Six regions in the North Island are officially in drought and the Ministry for Primary Industries says rainfall in the next two months will be critical as farmers prepare for winter.
Primary Industries Minister Nathan Guy declared a drought in five North Island regions on Wednesday.
South Auckland, Waikato including Taupo, Bay of Plenty, Coromandel and Hawke's Bay have been added to the drought declared in Northland last week.
Manawatu and Rangitikei on Wednesday afternoon became the latest to ask the Government to declare a drought in their regions.
Andrew Hoggard, Federated Farmers' provincial president for Manawatu and Rangitikei, said in many areas, conditions are now at least as bad as they were five years ago when the region was last officially in drought.
"Especially the Rangitikei. I'm hearing that things have got to the stage where they're as bad as they were in 2008 or worse in many cases.
"There's a similar situation in the northern Manawatu, the southern part of the province and also the Horowhenua just slightly better off - but still, it's not ideal."
Mr Hoggard said the next step is to bring rural communities together to support each other and a drought declaration would reassure farmers that it is not their lack of abilities, but a widespread problem.
Wairarapa representatives will hold a drought meeting next week.
Stuart Anderson, a resource policy manager with the Ministry for Primary Industries, said the amount of rain in autumn would have a big impact on farmers.
"What's really critical in terms of how this drought situation unfolds is how much rain is actually received during March and April, being quite critical autumn months for growth to set farmers up for the winter."
Mr Anderson said the ministry is also closely watching other parts of the East Coast, as well as Wairarapa, Manawatu and Taranaki, which are also extremely dry.
Federated Farmers said the moisture deficit is so high in many places that even if it started raining on Wednesday night, it could be about four weeks before grass recovers enough for stock to graze on.
The National Institute for Water and Atmospheric Research is predicting very little rainfall in March.
Extra funding available
Primary Industries Minister Nathan Guy said on Wednesday the drought has been declared a medium-scale event and extra government funding will be available to Rural Support Trusts.

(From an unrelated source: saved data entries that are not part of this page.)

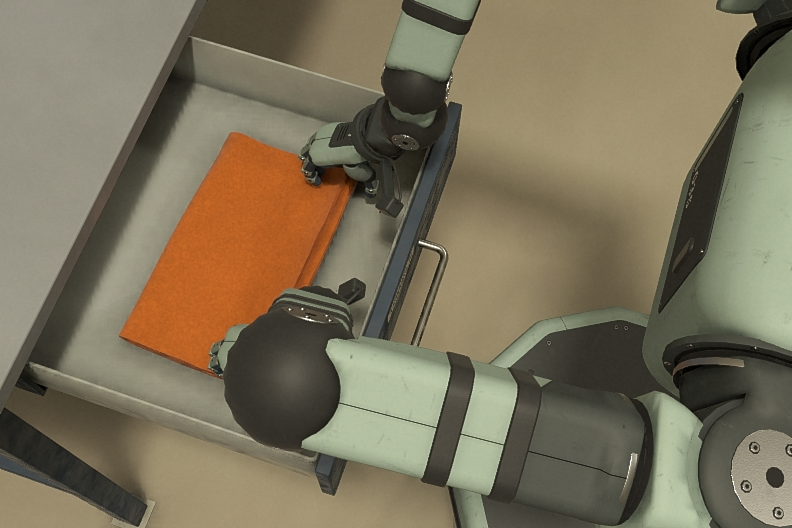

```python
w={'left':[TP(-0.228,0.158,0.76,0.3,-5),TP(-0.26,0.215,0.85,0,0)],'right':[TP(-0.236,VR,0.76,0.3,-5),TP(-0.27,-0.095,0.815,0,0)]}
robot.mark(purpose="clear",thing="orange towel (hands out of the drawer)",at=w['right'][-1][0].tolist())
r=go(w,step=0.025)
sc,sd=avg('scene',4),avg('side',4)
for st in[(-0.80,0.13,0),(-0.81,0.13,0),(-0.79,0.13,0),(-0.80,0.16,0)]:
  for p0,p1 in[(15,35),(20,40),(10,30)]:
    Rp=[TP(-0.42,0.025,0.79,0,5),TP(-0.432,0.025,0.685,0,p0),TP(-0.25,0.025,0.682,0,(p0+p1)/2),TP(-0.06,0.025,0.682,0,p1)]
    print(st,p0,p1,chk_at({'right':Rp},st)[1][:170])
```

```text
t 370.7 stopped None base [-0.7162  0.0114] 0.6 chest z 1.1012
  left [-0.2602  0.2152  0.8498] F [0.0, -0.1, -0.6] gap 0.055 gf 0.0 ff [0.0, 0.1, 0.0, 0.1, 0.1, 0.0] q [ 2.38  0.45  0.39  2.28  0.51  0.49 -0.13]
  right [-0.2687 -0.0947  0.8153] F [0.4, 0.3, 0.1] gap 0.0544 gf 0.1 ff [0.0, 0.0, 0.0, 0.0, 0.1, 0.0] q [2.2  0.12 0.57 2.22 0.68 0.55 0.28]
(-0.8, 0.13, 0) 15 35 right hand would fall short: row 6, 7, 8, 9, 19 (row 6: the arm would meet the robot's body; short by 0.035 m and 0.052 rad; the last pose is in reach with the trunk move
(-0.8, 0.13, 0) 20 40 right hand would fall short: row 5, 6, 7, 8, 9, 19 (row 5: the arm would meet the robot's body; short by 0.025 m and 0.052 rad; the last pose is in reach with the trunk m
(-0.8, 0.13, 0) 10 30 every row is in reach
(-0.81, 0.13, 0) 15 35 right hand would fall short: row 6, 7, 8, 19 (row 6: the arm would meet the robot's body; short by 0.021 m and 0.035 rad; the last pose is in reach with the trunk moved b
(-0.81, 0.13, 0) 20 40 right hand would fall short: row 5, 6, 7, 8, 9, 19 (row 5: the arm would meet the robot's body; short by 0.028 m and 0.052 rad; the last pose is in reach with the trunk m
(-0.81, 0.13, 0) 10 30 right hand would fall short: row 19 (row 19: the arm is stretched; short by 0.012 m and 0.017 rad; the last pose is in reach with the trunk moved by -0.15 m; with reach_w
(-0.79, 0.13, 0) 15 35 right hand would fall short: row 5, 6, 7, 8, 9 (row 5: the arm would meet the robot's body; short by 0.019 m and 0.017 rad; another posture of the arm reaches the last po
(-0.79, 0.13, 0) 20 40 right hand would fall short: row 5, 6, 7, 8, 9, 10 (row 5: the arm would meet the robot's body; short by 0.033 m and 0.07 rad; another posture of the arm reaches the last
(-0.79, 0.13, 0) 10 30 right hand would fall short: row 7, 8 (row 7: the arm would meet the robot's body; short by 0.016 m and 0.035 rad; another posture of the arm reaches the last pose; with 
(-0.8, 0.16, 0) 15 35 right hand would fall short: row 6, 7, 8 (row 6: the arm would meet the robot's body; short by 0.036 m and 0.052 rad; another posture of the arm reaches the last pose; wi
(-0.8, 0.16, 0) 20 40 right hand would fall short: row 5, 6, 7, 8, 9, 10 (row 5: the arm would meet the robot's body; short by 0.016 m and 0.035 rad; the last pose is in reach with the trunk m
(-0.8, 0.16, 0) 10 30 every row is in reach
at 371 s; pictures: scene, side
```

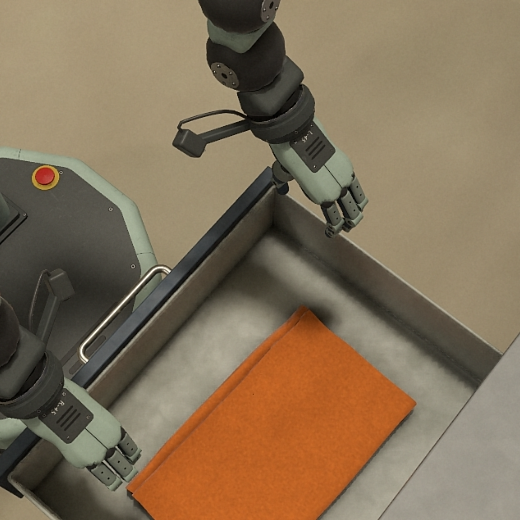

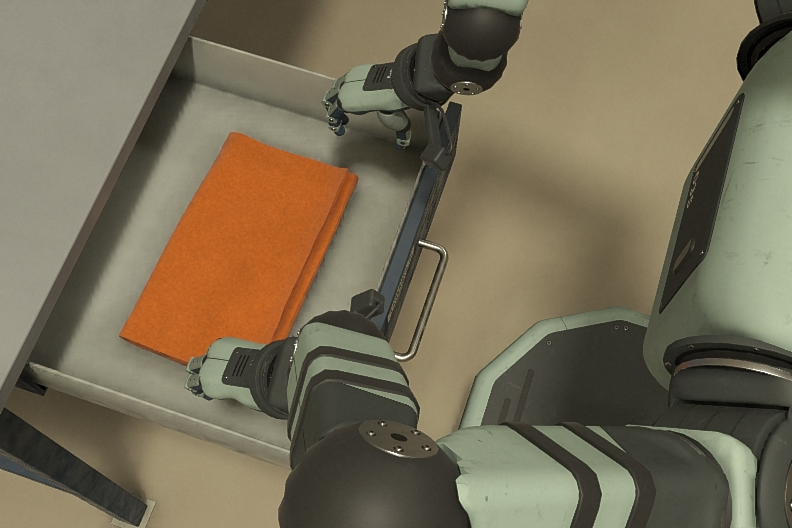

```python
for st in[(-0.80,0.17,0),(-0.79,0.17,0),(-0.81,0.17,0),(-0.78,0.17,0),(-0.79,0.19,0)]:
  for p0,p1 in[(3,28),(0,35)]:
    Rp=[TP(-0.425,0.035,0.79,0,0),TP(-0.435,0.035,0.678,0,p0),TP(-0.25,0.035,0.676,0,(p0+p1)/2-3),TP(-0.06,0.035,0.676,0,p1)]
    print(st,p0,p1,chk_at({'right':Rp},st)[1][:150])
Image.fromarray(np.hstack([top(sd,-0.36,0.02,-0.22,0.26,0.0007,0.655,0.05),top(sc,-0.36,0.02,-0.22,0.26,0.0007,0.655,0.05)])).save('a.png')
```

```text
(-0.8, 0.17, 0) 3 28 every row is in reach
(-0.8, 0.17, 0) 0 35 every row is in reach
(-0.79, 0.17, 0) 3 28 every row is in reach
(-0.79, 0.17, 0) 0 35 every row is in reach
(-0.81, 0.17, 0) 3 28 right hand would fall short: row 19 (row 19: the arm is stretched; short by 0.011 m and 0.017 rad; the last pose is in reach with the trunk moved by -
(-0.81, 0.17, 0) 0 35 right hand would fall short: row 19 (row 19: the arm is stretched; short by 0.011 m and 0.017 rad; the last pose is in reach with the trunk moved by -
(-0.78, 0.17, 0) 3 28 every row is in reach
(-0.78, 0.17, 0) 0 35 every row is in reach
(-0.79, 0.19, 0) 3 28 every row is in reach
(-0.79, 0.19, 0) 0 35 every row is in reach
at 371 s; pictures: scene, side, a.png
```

Rural assistance payments equivalent to the unemployment benefit are available from the Ministry of Social Development for those in extreme hardship as well as standard hardship payments.

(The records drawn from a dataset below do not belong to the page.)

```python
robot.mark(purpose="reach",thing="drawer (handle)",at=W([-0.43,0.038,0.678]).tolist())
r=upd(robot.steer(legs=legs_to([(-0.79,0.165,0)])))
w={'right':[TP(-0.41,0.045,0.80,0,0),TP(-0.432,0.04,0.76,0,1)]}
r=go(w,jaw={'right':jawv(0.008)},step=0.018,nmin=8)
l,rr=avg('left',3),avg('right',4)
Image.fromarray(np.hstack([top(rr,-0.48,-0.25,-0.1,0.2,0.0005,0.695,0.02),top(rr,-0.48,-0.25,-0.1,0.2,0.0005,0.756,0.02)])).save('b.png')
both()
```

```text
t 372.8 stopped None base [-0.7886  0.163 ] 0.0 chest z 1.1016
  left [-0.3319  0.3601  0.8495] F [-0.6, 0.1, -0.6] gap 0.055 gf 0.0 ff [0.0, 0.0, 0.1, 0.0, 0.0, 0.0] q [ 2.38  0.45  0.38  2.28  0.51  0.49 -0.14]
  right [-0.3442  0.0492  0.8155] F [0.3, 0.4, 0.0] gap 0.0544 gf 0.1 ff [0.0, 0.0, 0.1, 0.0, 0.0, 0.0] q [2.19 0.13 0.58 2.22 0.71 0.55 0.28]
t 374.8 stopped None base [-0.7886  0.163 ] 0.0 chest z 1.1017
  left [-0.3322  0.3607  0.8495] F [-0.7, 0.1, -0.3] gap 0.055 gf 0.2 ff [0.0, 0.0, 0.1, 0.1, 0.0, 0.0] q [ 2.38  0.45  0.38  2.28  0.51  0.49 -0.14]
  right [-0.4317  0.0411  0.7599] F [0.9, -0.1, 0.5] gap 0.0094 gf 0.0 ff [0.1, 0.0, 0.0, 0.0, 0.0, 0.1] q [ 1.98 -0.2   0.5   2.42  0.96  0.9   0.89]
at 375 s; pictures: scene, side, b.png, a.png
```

Mr Guy said farmers should contact Inland Revenue if they need help with tax payments.
Milk prices up
Federated Farmers says a sharp rise in international milk prices will not offset the cost of dry conditions for dairy farmers.

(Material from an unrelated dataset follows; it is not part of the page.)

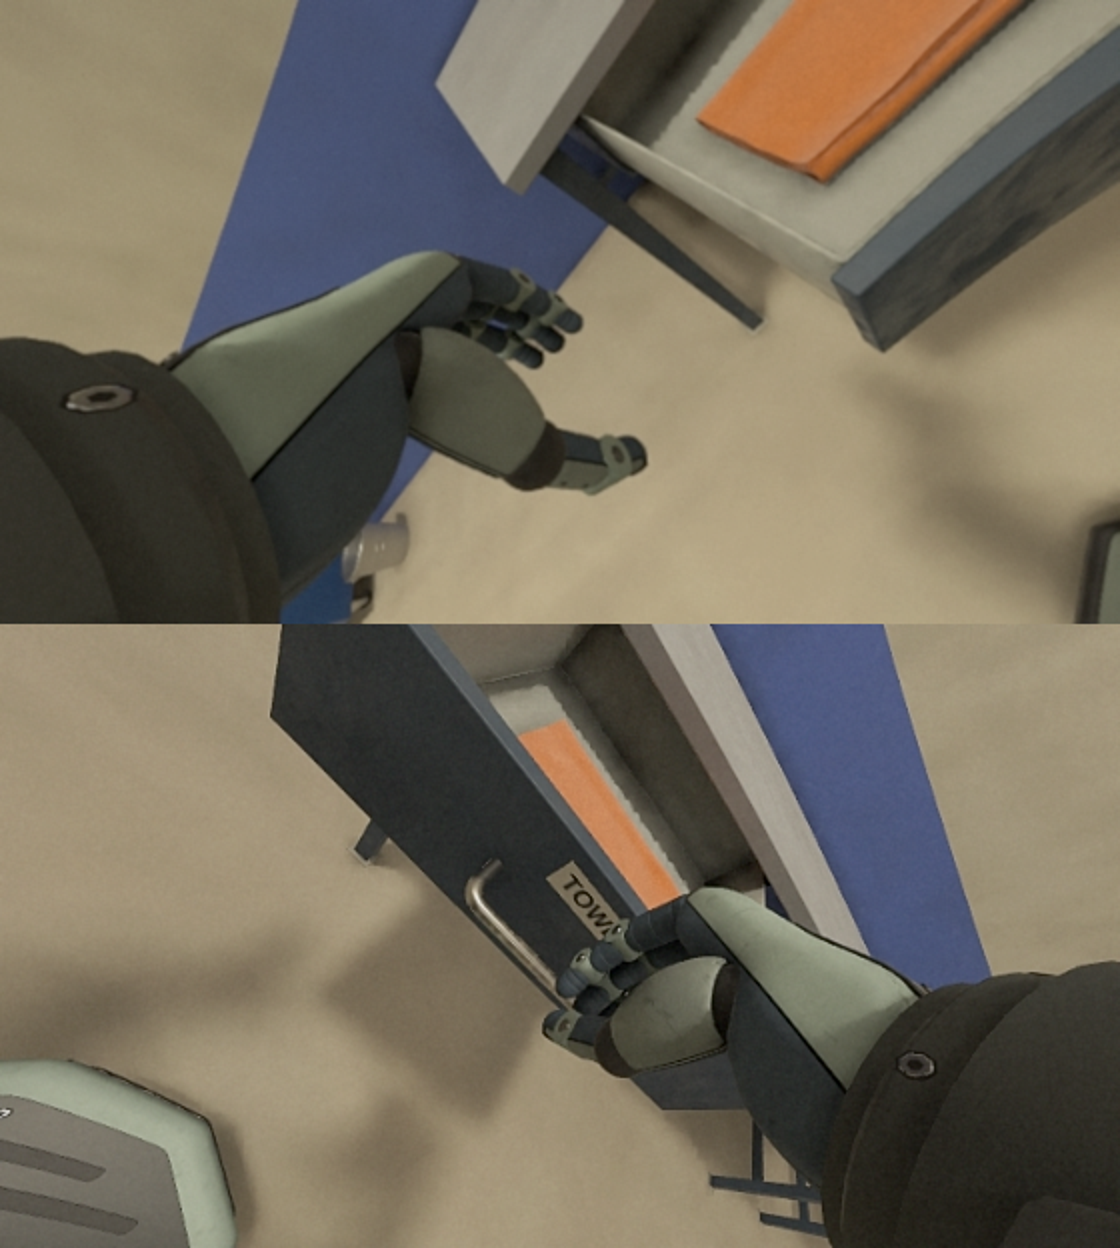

The drought in parts of New Zealand caused a spike in global dairy prices, which rose 10% in an auction overnight on Tuesday.
But Federated Farmers Waikato president Peter Buckley does not expect the rise to translate into profits.
"A lot of the farmers will make losses. Previously before the drought, there were roughly 25 percent of the farmers as I understand that had some concerns over their finances, and with this drought I would say it would have at least doubled that."
Mr Buckley said any extra money would be swallowed up by the increasing cost of feed, while milk production would drop off sharply if there isn't significant rain in the next fortnight.